Ackermann hatte mit diesen Geschäften persönlich nichts zu tun. Viele Spuren führen nach London, von wo aus die Deutsche Bank große Teile des Investmentbankings betreibt und wo auch das Handelsbuch für die CO₂-Zertifikate geführt wurde. Einer der Händler dort soll in die eigene Tasche gewirtschaftet haben. Ihn hat die Frankfurter Generalstaatsanwaltschaft ebenso im Visier wie mehrere seiner Ex-Kollegen in Frankfurt, die demnächst angeklagt werden sollen. Ein dicker Abschlussbericht der Ermittler lässt aus Sicht der Strafverfolger keine Zweifel an der Schuld dieser Deutschbanker. Eigentlich müsse man auf diesen Bericht nur noch "Anklage" schreiben und ihn dem Gericht vorlegen, sagt ein Jurist, der die Akten kennt.

Die Deutsche Bank London war vom britischen Fiskus früh vor betrügerischen CO₂-Deals gewarnt worden.
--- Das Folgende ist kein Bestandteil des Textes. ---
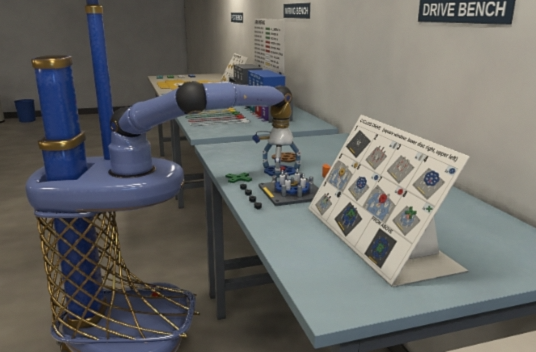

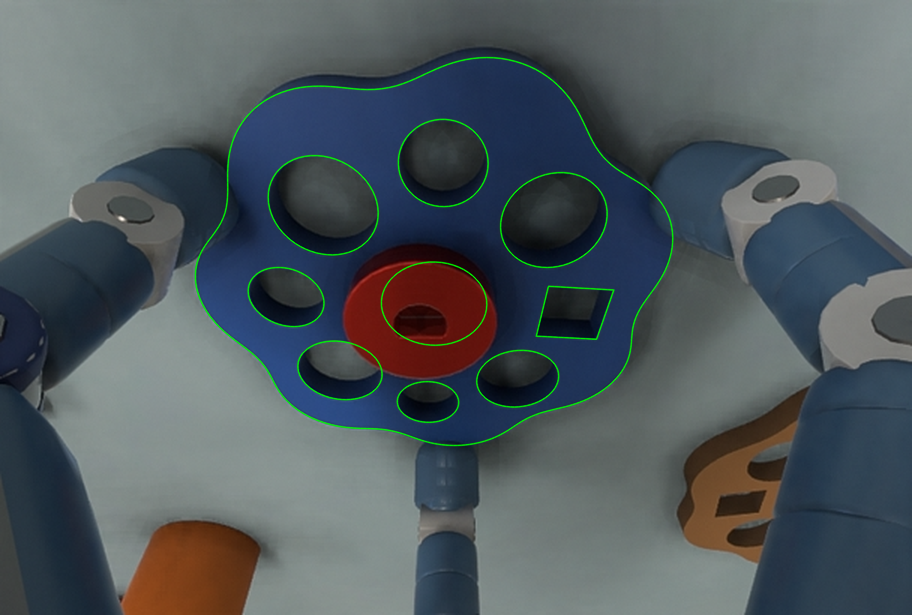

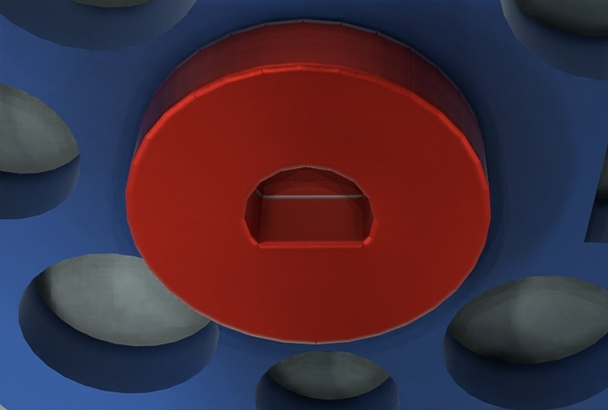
Anshu Jain, damals ein maßgeblicher Manager in London und heute Co-Vorstandschef, und andere Top-Leute sollen das internen Mails zufolge gewusst haben. So geht es aus einem Prüfbericht der Bank hervor, den die Generalstaatsanwaltschaft auswertet. In der Bank wird Jain in Schutz genommen, ihn treffe keine Schuld. In dem absehbaren Prozess gegen die Ex-Manager mit den klangvollen Titeln dürfte das alles zur Sprache kommen. Um die mutmaßliche Schuld von Angeklagten beurteilen zu können, muss die Justiz wissen, was im Konzern los war. Und aufgeklärt ist noch längst nicht alles. Die Deutsche Bank sagt: "Unsere Untersuchung des CO₂-Sachverhalts dauert an und sie umfasst alle relevanten Fakten, die in Frage kommen."